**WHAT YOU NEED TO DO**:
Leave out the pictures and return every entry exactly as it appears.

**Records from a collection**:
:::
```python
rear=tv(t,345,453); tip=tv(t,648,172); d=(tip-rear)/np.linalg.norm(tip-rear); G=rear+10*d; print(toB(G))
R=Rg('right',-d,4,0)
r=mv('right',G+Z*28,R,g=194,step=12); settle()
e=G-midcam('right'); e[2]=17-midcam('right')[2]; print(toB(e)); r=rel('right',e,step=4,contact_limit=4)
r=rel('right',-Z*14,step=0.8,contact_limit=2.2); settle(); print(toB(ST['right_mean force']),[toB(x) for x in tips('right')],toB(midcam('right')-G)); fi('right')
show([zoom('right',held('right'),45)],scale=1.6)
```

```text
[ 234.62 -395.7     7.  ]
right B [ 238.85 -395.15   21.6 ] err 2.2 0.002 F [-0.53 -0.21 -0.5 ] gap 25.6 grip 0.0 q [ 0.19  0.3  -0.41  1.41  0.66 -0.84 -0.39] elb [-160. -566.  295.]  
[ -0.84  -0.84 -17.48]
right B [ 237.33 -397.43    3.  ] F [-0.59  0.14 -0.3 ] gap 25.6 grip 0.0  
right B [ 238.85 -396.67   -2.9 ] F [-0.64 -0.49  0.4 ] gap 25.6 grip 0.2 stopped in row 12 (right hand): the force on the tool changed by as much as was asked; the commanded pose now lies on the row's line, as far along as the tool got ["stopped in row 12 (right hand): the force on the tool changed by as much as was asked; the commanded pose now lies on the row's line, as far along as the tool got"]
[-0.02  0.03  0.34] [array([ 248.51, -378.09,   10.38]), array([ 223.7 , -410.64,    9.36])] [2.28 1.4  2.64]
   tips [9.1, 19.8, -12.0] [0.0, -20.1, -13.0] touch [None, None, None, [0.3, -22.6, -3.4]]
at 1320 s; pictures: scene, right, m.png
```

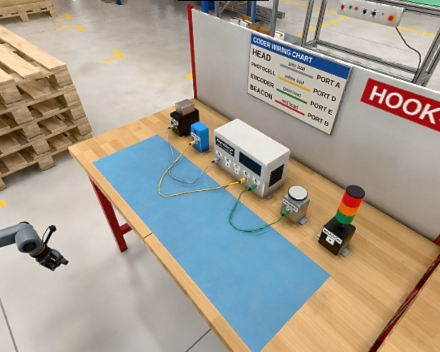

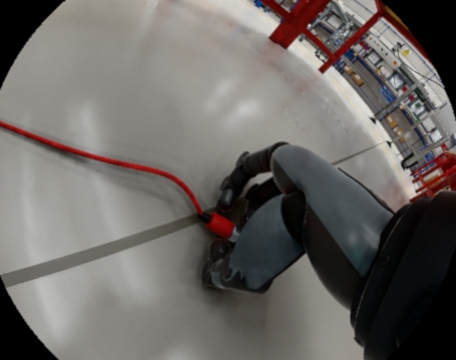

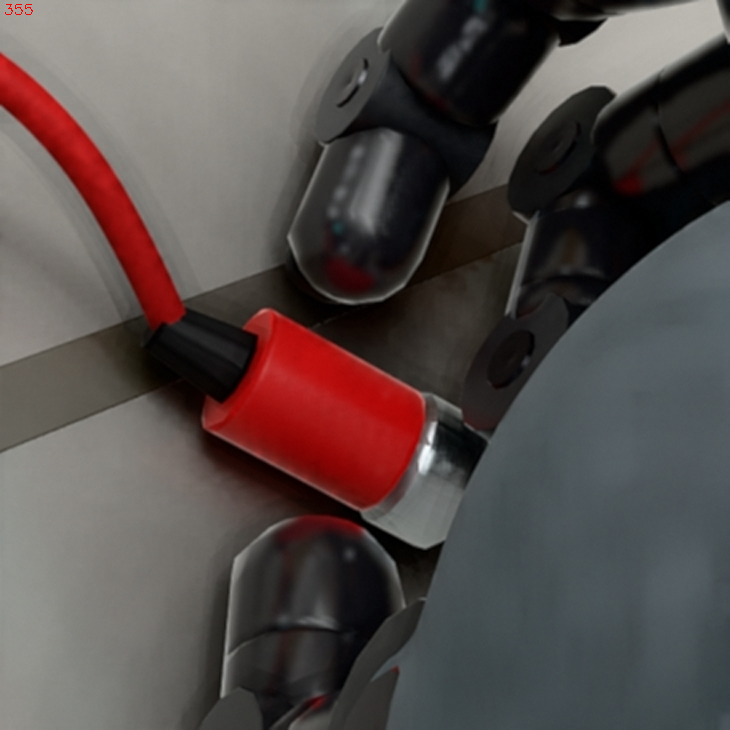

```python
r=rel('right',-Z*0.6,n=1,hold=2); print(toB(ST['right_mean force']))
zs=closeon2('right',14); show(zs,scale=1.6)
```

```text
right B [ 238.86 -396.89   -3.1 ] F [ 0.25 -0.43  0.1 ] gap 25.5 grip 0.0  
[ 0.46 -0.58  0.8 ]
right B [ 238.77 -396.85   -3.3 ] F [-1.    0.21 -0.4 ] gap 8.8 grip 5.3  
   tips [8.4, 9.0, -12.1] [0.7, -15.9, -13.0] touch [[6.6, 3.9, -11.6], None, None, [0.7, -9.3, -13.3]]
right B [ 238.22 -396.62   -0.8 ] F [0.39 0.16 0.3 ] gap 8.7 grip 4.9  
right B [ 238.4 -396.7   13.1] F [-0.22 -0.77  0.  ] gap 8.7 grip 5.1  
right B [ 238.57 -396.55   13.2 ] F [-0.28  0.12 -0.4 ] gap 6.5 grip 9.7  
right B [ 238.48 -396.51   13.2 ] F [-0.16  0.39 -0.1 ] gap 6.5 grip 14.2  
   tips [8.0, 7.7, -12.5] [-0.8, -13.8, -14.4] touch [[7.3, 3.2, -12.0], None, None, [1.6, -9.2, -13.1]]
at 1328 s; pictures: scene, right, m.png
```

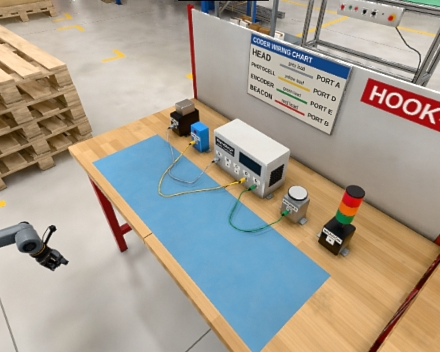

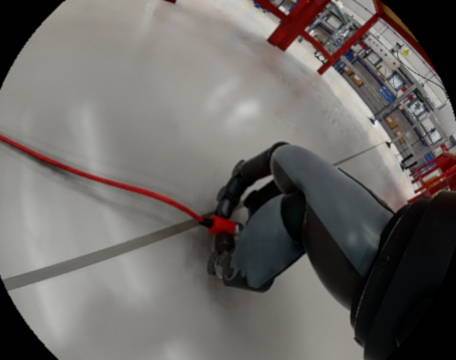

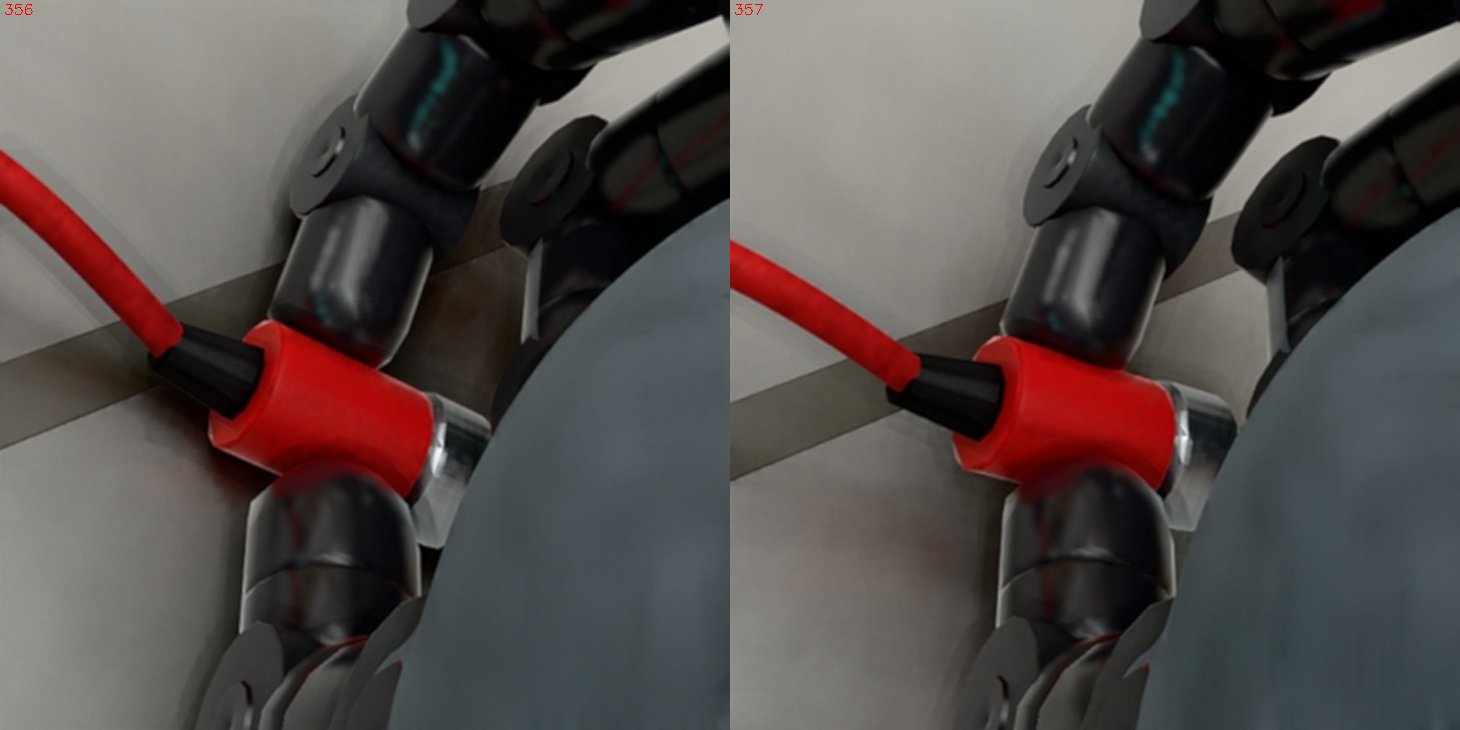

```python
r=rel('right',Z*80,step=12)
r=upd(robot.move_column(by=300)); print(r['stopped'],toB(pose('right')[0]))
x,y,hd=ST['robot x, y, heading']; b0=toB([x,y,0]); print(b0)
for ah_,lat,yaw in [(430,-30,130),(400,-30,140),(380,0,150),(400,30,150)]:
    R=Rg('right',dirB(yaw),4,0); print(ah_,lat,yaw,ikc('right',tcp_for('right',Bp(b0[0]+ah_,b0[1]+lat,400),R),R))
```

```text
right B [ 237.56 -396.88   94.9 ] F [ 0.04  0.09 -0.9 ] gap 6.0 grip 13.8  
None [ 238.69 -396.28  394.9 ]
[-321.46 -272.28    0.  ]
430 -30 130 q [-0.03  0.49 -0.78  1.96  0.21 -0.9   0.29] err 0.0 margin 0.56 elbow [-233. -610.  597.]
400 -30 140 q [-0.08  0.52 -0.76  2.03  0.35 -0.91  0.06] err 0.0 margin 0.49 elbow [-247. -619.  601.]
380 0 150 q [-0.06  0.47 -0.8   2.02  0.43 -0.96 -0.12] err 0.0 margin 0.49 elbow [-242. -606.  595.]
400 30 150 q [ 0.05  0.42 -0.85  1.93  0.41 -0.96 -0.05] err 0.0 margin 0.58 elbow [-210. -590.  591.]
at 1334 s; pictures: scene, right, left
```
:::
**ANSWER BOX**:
```python
rear=tv(t,345,453); tip=tv(t,648,172); d=(tip-rear)/np.linalg.norm(tip-rear); G=rear+10*d; print(toB(G))
R=Rg('right',-d,4,0)
r=mv('right',G+Z*28,R,g=194,step=12); settle()
e=G-midcam('right'); e[2]=17-midcam('right')[2]; print(toB(e)); r=rel('right',e,step=4,contact_limit=4)
r=rel('right',-Z*14,step=0.8,contact_limit=2.2); settle(); print(toB(ST['right_mean force']),[toB(x) for x in tips('right')],toB(midcam('right')-G)); fi('right')
show([zoom('right',held('right'),45)],scale=1.6)
```

```text
[ 234.62 -395.7     7.  ]
right B [ 238.85 -395.15   21.6 ] err 2.2 0.002 F [-0.53 -0.21 -0.5 ] gap 25.6 grip 0.0 q [ 0.19  0.3  -0.41  1.41  0.66 -0.84 -0.39] elb [-160. -566.  295.]  
[ -0.84  -0.84 -17.48]
right B [ 237.33 -397.43    3.  ] F [-0.59  0.14 -0.3 ] gap 25.6 grip 0.0  
right B [ 238.85 -396.67   -2.9 ] F [-0.64 -0.49  0.4 ] gap 25.6 grip 0.2 stopped in row 12 (right hand): the force on the tool changed by as much as was asked; the commanded pose now lies on the row's line, as far along as the tool got ["stopped in row 12 (right hand): the force on the tool changed by as much as was asked; the commanded pose now lies on the row's line, as far along as the tool got"]
[-0.02  0.03  0.34] [array([ 248.51, -378.09,   10.38]), array([ 223.7 , -410.64,    9.36])] [2.28 1.4  2.64]
   tips [9.1, 19.8, -12.0] [0.0, -20.1, -13.0] touch [None, None, None, [0.3, -22.6, -3.4]]
at 1320 s; pictures: scene, right, m.png
```




```python
r=rel('right',-Z*0.6,n=1,hold=2); print(toB(ST['right_mean force']))
zs=closeon2('right',14); show(zs,scale=1.6)
```

```text
right B [ 238.86 -396.89   -3.1 ] F [ 0.25 -0.43  0.1 ] gap 25.5 grip 0.0  
[ 0.46 -0.58  0.8 ]
right B [ 238.77 -396.85   -3.3 ] F [-1.    0.21 -0.4 ] gap 8.8 grip 5.3  
   tips [8.4, 9.0, -12.1] [0.7, -15.9, -13.0] touch [[6.6, 3.9, -11.6], None, None, [0.7, -9.3, -13.3]]
right B [ 238.22 -396.62   -0.8 ] F [0.39 0.16 0.3 ] gap 8.7 grip 4.9  
right B [ 238.4 -396.7   13.1] F [-0.22 -0.77  0.  ] gap 8.7 grip 5.1  
right B [ 238.57 -396.55   13.2 ] F [-0.28  0.12 -0.4 ] gap 6.5 grip 9.7  
right B [ 238.48 -396.51   13.2 ] F [-0.16  0.39 -0.1 ] gap 6.5 grip 14.2  
   tips [8.0, 7.7, -12.5] [-0.8, -13.8, -14.4] touch [[7.3, 3.2, -12.0], None, None, [1.6, -9.2, -13.1]]
at 1328 s; pictures: scene, right, m.png
```




```python
r=rel('right',Z*80,step=12)
r=upd(robot.move_column(by=300)); print(r['stopped'],toB(pose('right')[0]))
x,y,hd=ST['robot x, y, heading']; b0=toB([x,y,0]); print(b0)
for ah_,lat,yaw in [(430,-30,130),(400,-30,140),(380,0,150),(400,30,150)]:
    R=Rg('right',dirB(yaw),4,0); print(ah_,lat,yaw,ikc('right',tcp_for('right',Bp(b0[0]+ah_,b0[1]+lat,400),R),R))
```

```text
right B [ 237.56 -396.88   94.9 ] F [ 0.04  0.09 -0.9 ] gap 6.0 grip 13.8  
None [ 238.69 -396.28  394.9 ]
[-321.46 -272.28    0.  ]
430 -30 130 q [-0.03  0.49 -0.78  1.96  0.21 -0.9   0.29] err 0.0 margin 0.56 elbow [-233. -610.  597.]
400 -30 140 q [-0.08  0.52 -0.76  2.03  0.35 -0.91  0.06] err 0.0 margin 0.49 elbow [-247. -619.  601.]
380 0 150 q [-0.06  0.47 -0.8   2.02  0.43 -0.96 -0.12] err 0.0 margin 0.49 elbow [-242. -606.  595.]
400 30 150 q [ 0.05  0.42 -0.85  1.93  0.41 -0.96 -0.05] err 0.0 margin 0.58 elbow [-210. -590.  591.]
at 1334 s; pictures: scene, right, left
```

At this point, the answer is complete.